Essentially, humanistic organizations don’t scale. Thus, it is pointless to either like or dislike social machines; their existence is simply a fact that you have to accept and learn to cope with as best you can. You can perhaps opt out of them, based on your own individual likes and dislikes.

For instance, if you dislike industrial agriculture with its chemically poisoned fields, rows upon rows of plastic greenhouses, inhumane factory farms and all the rest, then you can take up homesteading. Then, instead of spending your days sitting in an air-conditioned office looking at a screen you would spend them walking slowly while looking at the rear end of a draft horse, or working a pitchfork while your children grope around in the dirt looking for potatoes to throw in a bucket (as we were doing a couple of weeks ago). But no matter what you do, there will still be social machines, and you will still have to deal with them.

Next, we have to accept that social machines are to a large extent staffed and almost exclusively run by psychopaths:

“…What to a healthy society looks like a terrible character flaw appears perfectly normal, even laudable, in the context of a social machine. Lack of empathy is seen as cool, professional detachment; a psychopath would never let emotion cloud her judgment. Sadistic tendencies (psychopaths hurt people in order to make themselves feel something) are perceived as signs of an incorruptible nature: the rules are the rules! … Because of this, social machines act as psychopath incubators. Psychopaths are not the healthiest of specimens, but because of their greater inclusive fitness within social machines, psychopaths tend to persist and thrive within them while non-psychopaths do not.” [p. 194]

The fact that within social machines psychopaths rise to the top is easy to grasp:

“If having some psychopathic tendencies is helpful for fitting in within a social machine, having more psychopathic tendencies is even more helpful. Consequently, within social machines, pure psychopaths rise through the ranks and concentrate at the top. It should be entirely unsurprising, then, that when we look at the upper echelons of business and government—the C-suite, the boards of directors, the executive branches, the legislatures and the courts—we find that they are pretty much stocked with total psychopaths.” [p. 195]

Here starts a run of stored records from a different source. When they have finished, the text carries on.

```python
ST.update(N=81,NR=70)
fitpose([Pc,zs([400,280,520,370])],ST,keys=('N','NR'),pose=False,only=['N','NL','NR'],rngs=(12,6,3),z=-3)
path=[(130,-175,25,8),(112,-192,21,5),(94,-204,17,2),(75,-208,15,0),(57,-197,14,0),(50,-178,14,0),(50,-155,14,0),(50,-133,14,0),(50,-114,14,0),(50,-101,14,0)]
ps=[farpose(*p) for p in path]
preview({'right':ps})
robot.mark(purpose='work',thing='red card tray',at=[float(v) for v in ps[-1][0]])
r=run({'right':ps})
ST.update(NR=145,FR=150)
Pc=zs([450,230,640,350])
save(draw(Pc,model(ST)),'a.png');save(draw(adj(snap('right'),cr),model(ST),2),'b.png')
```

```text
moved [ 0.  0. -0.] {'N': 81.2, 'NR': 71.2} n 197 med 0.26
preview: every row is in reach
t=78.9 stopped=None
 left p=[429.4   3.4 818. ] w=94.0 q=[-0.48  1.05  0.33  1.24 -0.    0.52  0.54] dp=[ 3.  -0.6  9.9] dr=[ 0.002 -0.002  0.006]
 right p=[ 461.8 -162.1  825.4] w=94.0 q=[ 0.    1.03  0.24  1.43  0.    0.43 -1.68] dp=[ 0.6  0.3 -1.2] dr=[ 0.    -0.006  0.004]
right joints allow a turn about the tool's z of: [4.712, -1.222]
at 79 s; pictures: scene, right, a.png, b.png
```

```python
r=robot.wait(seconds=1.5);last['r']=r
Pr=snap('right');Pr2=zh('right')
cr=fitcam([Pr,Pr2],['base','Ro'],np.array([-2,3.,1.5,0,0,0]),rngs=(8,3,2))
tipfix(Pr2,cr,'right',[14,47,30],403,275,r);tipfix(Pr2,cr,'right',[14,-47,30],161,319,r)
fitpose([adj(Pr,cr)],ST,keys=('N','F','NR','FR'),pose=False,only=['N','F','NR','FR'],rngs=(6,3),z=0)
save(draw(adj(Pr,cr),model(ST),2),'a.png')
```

Finally, let’s draw some conclusions, which should by now be perfectly obvious. All of the Hate Cults mentioned above are focused on national leaders. Nation-states are social machines par excellence. Social machines are run by psychopaths. Whatever it is they do, you can be absolutely sure that it's nothing personal, entirely beyond your control, and nothing to get worked up about. My sincere and earnest hope is that once you digest and accept these facts, becoming emotional about some psychopathic figurehead or other will start to look silly to you, the spell will be broken, the political vitriol in your brain will eventually get metabolized to something less toxic (urine, probably) and you will stop wasting your energies and feel better. As far as all of the Cathedrals of Hate—please don’t go near any of them. Cults are bad; political hate cults doubly so.